2001 Sweden Hockey Games

Tournament details
- Host countries: Sweden Finland
- Cities: Stockholm Helsinki
- Venues: 2 (in 2 host cities)
- Dates: 6-11 November 2001
- Teams: 5

Final positions
- Champions: Sweden (6th title)
- Runners-up: Czech Republic
- Third place: Finland
- Fourth place: Russia

Tournament statistics
- Games played: 10
- Goals scored: 60 (6 per game)
- Attendance: 66,118 (6,612 per game)

= 2001 Sweden Hockey Games (November) =

The 2001 (November) Sweden Hockey Games was played between 6 and 11 November 2001 in Stockholm, Sweden.

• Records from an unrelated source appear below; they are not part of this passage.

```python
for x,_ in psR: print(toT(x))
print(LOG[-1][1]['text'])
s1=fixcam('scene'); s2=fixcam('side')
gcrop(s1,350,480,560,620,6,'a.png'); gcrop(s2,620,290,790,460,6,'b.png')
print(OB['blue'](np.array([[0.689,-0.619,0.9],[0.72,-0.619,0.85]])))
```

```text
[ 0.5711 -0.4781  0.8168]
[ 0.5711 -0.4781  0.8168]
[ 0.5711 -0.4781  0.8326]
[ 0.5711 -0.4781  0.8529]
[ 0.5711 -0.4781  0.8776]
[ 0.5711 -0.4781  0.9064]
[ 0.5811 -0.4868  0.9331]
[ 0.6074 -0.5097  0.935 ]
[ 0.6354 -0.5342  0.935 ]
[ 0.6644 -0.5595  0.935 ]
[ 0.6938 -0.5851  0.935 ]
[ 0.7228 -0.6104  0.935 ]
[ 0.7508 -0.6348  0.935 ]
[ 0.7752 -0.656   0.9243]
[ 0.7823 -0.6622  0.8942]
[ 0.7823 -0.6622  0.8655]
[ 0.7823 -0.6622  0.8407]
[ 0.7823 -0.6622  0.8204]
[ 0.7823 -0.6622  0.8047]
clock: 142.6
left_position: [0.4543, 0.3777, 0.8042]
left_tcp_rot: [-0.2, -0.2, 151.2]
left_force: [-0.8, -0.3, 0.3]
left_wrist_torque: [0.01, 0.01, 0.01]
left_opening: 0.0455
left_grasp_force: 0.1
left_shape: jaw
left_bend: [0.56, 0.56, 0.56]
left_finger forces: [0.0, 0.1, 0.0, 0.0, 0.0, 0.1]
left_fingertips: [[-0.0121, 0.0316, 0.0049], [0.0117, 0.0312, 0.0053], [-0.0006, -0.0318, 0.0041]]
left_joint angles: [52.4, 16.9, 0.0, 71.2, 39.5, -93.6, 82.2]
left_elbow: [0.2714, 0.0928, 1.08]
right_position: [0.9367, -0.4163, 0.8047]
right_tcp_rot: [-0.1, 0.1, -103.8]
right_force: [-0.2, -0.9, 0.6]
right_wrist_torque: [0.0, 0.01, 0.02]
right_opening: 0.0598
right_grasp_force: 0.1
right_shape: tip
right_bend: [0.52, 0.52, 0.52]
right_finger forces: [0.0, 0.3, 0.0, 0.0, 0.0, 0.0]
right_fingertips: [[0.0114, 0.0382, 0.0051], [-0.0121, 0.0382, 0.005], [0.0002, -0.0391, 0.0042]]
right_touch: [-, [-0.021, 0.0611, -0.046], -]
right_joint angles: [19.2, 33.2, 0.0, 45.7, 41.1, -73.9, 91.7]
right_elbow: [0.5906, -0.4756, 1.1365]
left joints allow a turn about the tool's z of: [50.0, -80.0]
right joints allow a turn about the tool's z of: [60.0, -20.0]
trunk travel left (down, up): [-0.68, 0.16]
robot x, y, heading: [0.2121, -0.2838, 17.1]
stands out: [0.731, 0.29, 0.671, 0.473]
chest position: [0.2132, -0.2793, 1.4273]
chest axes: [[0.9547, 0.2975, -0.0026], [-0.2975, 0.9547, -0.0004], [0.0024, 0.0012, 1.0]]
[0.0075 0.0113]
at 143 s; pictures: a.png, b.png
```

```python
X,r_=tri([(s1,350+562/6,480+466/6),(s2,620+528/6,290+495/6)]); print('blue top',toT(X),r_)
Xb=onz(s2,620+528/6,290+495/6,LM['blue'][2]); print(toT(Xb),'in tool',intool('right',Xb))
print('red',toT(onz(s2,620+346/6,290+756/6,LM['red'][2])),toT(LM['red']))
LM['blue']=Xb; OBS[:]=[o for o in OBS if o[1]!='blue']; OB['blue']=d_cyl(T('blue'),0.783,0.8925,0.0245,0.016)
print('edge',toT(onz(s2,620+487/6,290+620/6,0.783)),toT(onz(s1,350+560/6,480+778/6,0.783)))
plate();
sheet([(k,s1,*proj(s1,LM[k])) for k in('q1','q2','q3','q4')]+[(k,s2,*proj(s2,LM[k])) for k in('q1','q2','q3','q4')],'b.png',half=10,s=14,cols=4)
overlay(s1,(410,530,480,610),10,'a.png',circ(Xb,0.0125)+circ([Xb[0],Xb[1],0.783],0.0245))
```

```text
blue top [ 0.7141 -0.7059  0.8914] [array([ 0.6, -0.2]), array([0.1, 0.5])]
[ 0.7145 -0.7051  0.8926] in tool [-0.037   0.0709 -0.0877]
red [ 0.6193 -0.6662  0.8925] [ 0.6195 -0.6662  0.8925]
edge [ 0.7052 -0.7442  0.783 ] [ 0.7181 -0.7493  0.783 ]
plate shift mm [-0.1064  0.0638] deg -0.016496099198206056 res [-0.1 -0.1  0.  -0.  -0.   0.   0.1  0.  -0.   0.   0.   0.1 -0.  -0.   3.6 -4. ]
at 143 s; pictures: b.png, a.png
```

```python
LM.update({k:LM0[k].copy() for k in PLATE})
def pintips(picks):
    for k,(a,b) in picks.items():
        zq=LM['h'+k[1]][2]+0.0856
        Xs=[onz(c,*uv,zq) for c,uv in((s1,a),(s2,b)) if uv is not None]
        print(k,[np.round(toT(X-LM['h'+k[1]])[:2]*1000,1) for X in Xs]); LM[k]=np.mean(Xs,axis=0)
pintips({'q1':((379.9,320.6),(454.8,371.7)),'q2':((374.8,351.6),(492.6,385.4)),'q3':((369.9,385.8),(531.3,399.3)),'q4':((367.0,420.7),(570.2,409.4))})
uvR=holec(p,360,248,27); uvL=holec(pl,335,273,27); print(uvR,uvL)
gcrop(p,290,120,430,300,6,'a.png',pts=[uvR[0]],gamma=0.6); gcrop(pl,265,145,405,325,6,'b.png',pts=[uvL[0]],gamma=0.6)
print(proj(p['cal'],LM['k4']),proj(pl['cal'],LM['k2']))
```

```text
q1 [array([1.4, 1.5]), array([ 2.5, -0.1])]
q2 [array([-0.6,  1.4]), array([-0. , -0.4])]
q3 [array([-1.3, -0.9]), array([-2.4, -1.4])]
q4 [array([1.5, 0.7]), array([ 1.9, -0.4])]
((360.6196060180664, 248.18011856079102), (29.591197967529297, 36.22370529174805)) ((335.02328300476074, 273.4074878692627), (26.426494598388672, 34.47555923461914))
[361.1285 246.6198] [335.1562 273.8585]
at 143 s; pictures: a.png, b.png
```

The Czech Republic, Finland, Sweden, Russia and Canada played a round-robin for a total of four games per team and 10 games in total. Five of the matches were played in the Globen in Stockholm, Sweden, and one match in the Hartwall Arena in Helsinki, Finland. The tournament was won by Sweden. The tournament was part of 2001–02 Euro Hockey Tour.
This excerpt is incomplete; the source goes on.